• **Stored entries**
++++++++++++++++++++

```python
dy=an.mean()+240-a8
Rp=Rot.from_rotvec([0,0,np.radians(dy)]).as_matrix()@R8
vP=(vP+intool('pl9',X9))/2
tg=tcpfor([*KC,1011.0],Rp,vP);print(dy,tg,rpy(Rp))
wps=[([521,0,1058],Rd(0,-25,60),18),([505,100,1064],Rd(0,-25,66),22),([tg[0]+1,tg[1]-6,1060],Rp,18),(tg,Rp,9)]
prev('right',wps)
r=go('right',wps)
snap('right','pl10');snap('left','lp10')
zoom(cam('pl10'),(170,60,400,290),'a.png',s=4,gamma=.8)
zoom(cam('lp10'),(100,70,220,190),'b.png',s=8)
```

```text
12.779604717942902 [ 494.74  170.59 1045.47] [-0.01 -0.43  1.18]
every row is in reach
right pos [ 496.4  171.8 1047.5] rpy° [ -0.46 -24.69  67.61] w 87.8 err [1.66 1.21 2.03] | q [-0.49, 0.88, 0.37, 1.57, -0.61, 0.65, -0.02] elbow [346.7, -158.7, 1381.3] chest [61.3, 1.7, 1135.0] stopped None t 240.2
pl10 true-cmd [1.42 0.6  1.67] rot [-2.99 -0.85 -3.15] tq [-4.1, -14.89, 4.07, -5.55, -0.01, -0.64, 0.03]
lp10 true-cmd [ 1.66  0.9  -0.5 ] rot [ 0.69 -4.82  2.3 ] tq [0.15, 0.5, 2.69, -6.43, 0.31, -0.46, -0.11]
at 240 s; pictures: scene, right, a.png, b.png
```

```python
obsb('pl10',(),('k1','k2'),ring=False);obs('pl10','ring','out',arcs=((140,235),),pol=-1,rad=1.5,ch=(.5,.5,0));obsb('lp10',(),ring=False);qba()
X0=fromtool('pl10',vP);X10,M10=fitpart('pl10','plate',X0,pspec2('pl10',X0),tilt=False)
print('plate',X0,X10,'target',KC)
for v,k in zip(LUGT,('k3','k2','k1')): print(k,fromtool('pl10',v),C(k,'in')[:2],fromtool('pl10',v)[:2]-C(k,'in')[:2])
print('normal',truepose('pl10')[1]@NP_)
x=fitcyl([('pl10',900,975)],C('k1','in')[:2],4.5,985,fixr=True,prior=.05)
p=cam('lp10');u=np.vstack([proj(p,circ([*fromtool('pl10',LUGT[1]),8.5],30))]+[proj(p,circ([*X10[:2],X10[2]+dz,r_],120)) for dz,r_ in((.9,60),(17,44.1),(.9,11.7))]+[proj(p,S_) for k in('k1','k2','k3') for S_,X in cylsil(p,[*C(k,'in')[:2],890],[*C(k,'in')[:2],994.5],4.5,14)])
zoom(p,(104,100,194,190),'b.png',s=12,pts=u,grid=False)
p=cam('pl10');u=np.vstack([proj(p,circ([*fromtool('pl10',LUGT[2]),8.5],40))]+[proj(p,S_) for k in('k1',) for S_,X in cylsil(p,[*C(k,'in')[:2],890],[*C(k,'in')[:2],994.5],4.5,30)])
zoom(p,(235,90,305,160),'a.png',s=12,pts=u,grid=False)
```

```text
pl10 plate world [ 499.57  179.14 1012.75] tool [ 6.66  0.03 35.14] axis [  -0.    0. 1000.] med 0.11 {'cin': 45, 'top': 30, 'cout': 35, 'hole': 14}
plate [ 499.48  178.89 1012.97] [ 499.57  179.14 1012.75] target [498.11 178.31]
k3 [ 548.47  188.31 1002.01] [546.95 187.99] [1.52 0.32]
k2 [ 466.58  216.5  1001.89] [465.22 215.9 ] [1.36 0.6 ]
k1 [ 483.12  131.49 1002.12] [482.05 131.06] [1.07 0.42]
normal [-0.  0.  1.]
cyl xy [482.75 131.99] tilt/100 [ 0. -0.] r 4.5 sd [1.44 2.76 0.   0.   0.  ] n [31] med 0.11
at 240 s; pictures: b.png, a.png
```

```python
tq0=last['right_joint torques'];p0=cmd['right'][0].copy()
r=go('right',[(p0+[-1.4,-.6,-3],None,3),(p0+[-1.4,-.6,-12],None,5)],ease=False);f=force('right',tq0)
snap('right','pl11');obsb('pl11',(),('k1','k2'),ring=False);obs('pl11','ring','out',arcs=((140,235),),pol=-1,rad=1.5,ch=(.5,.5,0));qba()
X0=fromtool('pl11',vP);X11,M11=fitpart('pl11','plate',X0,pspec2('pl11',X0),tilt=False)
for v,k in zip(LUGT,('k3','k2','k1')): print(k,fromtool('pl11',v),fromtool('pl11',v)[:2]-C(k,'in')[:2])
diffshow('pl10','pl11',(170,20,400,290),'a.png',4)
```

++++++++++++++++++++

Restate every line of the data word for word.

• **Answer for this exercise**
```python
dy=an.mean()+240-a8
Rp=Rot.from_rotvec([0,0,np.radians(dy)]).as_matrix()@R8
vP=(vP+intool('pl9',X9))/2
tg=tcpfor([*KC,1011.0],Rp,vP);print(dy,tg,rpy(Rp))
wps=[([521,0,1058],Rd(0,-25,60),18),([505,100,1064],Rd(0,-25,66),22),([tg[0]+1,tg[1]-6,1060],Rp,18),(tg,Rp,9)]
prev('right',wps)
r=go('right',wps)
snap('right','pl10');snap('left','lp10')
zoom(cam('pl10'),(170,60,400,290),'a.png',s=4,gamma=.8)
zoom(cam('lp10'),(100,70,220,190),'b.png',s=8)
```

```text
12.779604717942902 [ 494.74  170.59 1045.47] [-0.01 -0.43  1.18]
every row is in reach
right pos [ 496.4  171.8 1047.5] rpy° [ -0.46 -24.69  67.61] w 87.8 err [1.66 1.21 2.03] | q [-0.49, 0.88, 0.37, 1.57, -0.61, 0.65, -0.02] elbow [346.7, -158.7, 1381.3] chest [61.3, 1.7, 1135.0] stopped None t 240.2
pl10 true-cmd [1.42 0.6  1.67] rot [-2.99 -0.85 -3.15] tq [-4.1, -14.89, 4.07, -5.55, -0.01, -0.64, 0.03]
lp10 true-cmd [ 1.66  0.9  -0.5 ] rot [ 0.69 -4.82  2.3 ] tq [0.15, 0.5, 2.69, -6.43, 0.31, -0.46, -0.11]
at 240 s; pictures: scene, right, a.png, b.png
```

```python
obsb('pl10',(),('k1','k2'),ring=False);obs('pl10','ring','out',arcs=((140,235),),pol=-1,rad=1.5,ch=(.5,.5,0));obsb('lp10',(),ring=False);qba()
X0=fromtool('pl10',vP);X10,M10=fitpart('pl10','plate',X0,pspec2('pl10',X0),tilt=False)
print('plate',X0,X10,'target',KC)
for v,k in zip(LUGT,('k3','k2','k1')): print(k,fromtool('pl10',v),C(k,'in')[:2],fromtool('pl10',v)[:2]-C(k,'in')[:2])
print('normal',truepose('pl10')[1]@NP_)
x=fitcyl([('pl10',900,975)],C('k1','in')[:2],4.5,985,fixr=True,prior=.05)
p=cam('lp10');u=np.vstack([proj(p,circ([*fromtool('pl10',LUGT[1]),8.5],30))]+[proj(p,circ([*X10[:2],X10[2]+dz,r_],120)) for dz,r_ in((.9,60),(17,44.1),(.9,11.7))]+[proj(p,S_) for k in('k1','k2','k3') for S_,X in cylsil(p,[*C(k,'in')[:2],890],[*C(k,'in')[:2],994.5],4.5,14)])
zoom(p,(104,100,194,190),'b.png',s=12,pts=u,grid=False)
p=cam('pl10');u=np.vstack([proj(p,circ([*fromtool('pl10',LUGT[2]),8.5],40))]+[proj(p,S_) for k in('k1',) for S_,X in cylsil(p,[*C(k,'in')[:2],890],[*C(k,'in')[:2],994.5],4.5,30)])
zoom(p,(235,90,305,160),'a.png',s=12,pts=u,grid=False)
```

```text
pl10 plate world [ 499.57  179.14 1012.75] tool [ 6.66  0.03 35.14] axis [  -0.    0. 1000.] med 0.11 {'cin': 45, 'top': 30, 'cout': 35, 'hole': 14}
plate [ 499.48  178.89 1012.97] [ 499.57  179.14 1012.75] target [498.11 178.31]
k3 [ 548.47  188.31 1002.01] [546.95 187.99] [1.52 0.32]
k2 [ 466.58  216.5  1001.89] [465.22 215.9 ] [1.36 0.6 ]
k1 [ 483.12  131.49 1002.12] [482.05 131.06] [1.07 0.42]
normal [-0.  0.  1.]
cyl xy [482.75 131.99] tilt/100 [ 0. -0.] r 4.5 sd [1.44 2.76 0.   0.   0.  ] n [31] med 0.11
at 240 s; pictures: b.png, a.png
```

```python
tq0=last['right_joint torques'];p0=cmd['right'][0].copy()
r=go('right',[(p0+[-1.4,-.6,-3],None,3),(p0+[-1.4,-.6,-12],None,5)],ease=False);f=force('right',tq0)
snap('right','pl11');obsb('pl11',(),('k1','k2'),ring=False);obs('pl11','ring','out',arcs=((140,235),),pol=-1,rad=1.5,ch=(.5,.5,0));qba()
X0=fromtool('pl11',vP);X11,M11=fitpart('pl11','plate',X0,pspec2('pl11',X0),tilt=False)
for v,k in zip(LUGT,('k3','k2','k1')): print(k,fromtool('pl11',v),fromtool('pl11',v)[:2]-C(k,'in')[:2])
diffshow('pl10','pl11',(170,20,400,290),'a.png',4)
```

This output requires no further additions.